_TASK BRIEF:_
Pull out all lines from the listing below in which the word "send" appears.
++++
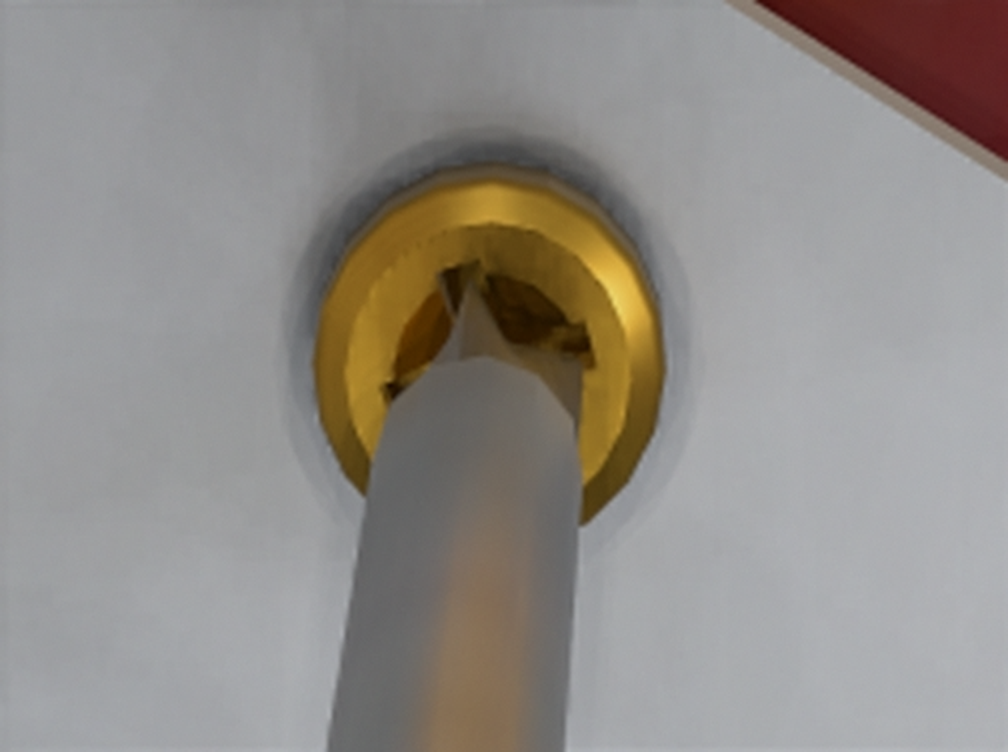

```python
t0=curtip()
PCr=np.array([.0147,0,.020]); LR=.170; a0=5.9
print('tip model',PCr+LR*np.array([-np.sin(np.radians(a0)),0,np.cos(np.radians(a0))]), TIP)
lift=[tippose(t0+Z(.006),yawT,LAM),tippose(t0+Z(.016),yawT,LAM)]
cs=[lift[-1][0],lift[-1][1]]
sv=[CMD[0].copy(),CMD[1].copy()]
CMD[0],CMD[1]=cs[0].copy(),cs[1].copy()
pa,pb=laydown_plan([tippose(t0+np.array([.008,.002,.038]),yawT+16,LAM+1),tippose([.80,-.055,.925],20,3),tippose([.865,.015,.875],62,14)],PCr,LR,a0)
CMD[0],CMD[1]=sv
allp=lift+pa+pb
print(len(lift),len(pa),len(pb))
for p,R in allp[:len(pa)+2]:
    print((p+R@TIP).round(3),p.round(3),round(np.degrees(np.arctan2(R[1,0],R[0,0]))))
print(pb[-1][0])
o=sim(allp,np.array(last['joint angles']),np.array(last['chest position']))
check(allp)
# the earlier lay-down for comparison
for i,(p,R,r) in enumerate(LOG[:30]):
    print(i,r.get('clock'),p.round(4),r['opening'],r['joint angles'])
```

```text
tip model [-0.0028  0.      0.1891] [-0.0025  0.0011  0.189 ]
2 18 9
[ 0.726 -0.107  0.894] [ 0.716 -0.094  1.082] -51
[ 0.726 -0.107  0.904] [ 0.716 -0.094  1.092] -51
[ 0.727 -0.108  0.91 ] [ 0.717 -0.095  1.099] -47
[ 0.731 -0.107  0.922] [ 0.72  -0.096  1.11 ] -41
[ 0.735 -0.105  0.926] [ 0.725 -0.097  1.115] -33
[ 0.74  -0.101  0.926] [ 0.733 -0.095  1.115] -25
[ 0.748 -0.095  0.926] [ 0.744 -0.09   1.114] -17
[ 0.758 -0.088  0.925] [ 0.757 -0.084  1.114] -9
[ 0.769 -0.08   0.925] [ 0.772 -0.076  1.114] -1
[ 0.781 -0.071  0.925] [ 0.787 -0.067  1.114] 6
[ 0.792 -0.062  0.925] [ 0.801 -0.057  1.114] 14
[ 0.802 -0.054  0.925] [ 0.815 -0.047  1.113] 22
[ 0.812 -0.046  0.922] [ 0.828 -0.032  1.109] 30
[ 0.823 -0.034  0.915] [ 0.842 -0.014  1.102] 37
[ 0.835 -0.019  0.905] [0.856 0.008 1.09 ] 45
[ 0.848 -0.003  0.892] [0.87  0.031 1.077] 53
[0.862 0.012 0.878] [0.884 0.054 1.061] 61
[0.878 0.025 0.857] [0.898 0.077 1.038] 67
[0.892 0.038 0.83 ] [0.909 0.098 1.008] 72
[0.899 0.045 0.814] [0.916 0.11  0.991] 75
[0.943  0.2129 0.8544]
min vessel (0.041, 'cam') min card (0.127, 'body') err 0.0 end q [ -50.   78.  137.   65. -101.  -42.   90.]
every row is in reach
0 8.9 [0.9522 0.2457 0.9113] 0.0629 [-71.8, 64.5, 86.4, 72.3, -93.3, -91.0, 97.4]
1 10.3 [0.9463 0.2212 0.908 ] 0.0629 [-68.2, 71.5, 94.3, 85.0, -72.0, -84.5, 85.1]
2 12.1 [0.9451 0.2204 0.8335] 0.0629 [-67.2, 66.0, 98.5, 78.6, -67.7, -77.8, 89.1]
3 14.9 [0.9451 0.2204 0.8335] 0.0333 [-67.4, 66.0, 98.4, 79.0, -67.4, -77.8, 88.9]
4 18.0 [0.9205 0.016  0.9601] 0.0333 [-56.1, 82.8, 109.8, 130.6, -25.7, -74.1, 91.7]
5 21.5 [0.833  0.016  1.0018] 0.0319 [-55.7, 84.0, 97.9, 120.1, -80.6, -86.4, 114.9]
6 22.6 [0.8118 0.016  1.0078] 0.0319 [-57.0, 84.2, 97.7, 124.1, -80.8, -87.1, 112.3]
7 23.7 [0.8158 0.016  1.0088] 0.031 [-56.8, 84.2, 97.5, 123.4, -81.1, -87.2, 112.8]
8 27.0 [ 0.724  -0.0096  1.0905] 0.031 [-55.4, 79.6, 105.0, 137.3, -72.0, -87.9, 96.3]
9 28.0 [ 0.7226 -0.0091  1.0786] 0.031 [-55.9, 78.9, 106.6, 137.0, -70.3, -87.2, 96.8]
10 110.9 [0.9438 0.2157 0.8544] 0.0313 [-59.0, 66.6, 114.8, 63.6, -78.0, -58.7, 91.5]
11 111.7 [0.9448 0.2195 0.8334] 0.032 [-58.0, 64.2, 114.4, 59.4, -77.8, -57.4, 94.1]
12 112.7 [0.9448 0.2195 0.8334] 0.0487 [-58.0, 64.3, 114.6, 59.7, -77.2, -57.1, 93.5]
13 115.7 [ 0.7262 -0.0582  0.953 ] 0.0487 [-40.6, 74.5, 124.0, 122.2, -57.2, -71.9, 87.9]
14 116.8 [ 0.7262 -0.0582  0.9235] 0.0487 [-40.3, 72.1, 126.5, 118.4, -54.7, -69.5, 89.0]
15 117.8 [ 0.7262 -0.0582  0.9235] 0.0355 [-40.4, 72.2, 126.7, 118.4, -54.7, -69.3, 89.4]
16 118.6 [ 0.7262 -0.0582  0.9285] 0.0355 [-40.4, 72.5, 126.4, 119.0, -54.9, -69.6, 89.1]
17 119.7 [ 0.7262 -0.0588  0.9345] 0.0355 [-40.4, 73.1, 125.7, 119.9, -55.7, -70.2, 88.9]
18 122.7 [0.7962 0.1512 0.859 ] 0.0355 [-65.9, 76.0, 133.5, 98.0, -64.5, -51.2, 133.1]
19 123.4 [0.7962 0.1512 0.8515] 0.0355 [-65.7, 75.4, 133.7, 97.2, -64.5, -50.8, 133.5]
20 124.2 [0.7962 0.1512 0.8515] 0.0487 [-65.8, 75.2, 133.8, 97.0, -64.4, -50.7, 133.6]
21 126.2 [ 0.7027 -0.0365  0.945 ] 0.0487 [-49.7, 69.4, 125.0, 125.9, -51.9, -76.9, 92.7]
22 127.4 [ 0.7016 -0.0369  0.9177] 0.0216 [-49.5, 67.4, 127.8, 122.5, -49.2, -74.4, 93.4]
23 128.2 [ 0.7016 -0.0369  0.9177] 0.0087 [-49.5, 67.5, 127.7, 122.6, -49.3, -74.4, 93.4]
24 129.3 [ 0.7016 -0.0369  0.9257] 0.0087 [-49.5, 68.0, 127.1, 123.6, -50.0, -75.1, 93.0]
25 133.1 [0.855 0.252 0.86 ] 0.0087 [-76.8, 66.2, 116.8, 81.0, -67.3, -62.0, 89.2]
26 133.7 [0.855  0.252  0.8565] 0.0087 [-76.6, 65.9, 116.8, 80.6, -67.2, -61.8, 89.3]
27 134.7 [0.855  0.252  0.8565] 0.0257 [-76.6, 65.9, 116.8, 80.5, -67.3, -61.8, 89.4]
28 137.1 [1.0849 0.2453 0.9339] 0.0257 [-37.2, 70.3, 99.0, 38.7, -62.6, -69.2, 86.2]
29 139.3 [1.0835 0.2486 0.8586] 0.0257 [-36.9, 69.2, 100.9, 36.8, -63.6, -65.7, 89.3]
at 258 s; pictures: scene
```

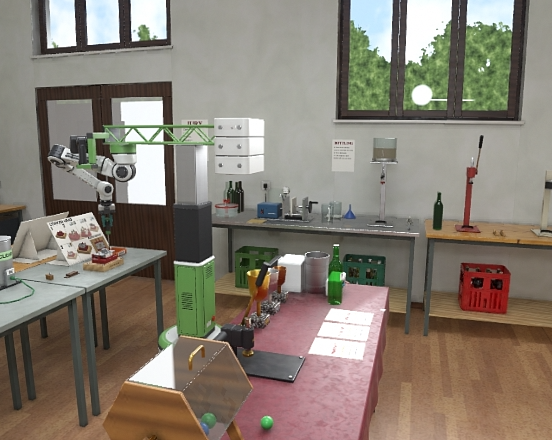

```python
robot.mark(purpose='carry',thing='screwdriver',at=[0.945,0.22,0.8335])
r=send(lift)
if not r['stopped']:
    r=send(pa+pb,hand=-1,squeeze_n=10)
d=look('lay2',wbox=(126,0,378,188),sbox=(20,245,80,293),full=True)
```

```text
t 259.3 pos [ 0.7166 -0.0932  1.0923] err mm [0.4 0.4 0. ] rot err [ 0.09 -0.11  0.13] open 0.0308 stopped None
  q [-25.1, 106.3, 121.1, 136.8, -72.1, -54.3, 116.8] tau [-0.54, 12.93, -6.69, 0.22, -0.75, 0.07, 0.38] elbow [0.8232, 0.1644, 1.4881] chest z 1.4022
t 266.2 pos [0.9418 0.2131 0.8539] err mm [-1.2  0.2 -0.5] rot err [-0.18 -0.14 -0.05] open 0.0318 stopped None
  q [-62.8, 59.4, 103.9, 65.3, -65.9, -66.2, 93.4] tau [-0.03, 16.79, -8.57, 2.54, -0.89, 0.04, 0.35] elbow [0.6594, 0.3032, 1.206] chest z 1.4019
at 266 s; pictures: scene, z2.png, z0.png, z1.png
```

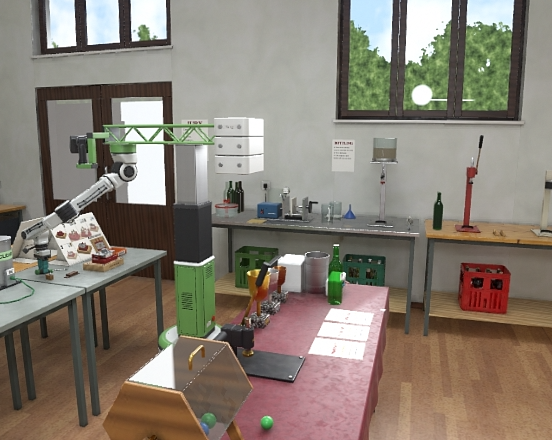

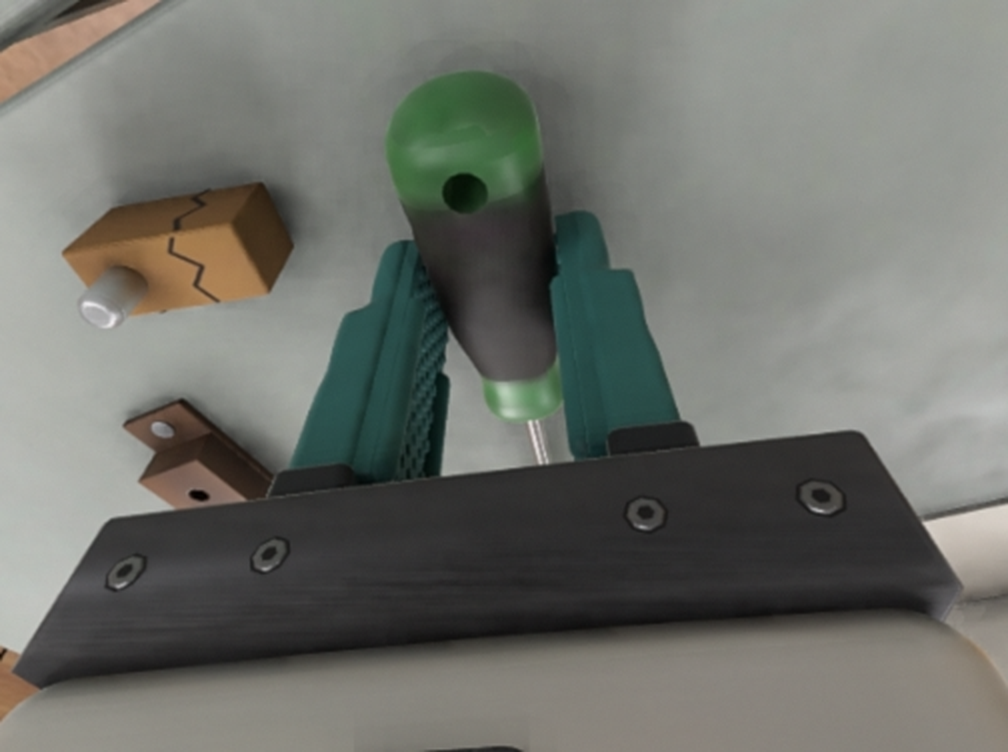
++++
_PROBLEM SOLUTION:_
r=send(lift)
    r=send(pa+pb,hand=-1,squeeze_n=10)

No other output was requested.